Information you will need to adjust your installment plan

On Behalf of | Jan 23, 2021 | IRS Tax Law

When you set up your installment plan with the IRS, you did so believing you could make the payments. A change in circumstances may make it difficult to meet your obligations, but you can request a change; you should do this as soon as you realize you are in danger of falling behind on your plan. 

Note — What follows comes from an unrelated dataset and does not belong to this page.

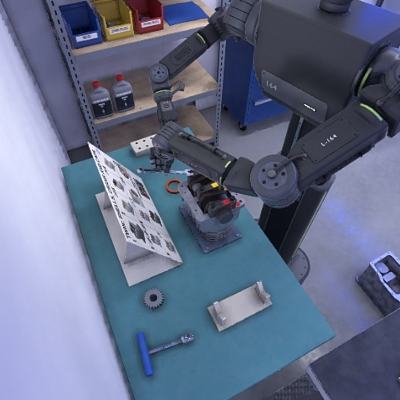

Before the IRS will adjust the plan, you will have to prove that you cannot make the current minimum payments. Here is the information the IRS requires as proof. 

Accounts and credit cards

You must list all the accounts and lines of credit you have, whether you have any money or credit available or not. This includes business accounts. 

Property and other assets

If you own your home or other real estate, even if you are still paying on the mortgage, this information must be on the form. You should include the amount you pay on the insurance and property taxes, as well, and you need to include the equity. Other assets include: 

  • Vehicles, including boats and recreational vehicles 
  • Collections, antiques and artwork 
  • Business assets 
  • Intangible assets 
  • Life insurance policies 

You will need to provide descriptions, amounts owed, whether you are leasing or purchasing an item, etc. 

Income

The IRS wants to see all your sources of income. Besides any wages, commissions, bonuses and other work income, you should list money you earn from online sales, rental properties, gambling, agricultural subsidies, distributions from IRAs, rent subsidies and oil credits, as well as any other financial sources. 

Expenses

Even if your income looks great on paper, your expenses may well outweigh that amount. The IRS wants details about all your outflow, from your housing, utilities and transportation to your medical expenses. If you have other expenses that you have to maintain, include the reason for them and how much the minimum payments are. 

While there may be consequences, such as a lien on your property, the IRS will not insist you make a payment that would result in a severe hardship for you or your family.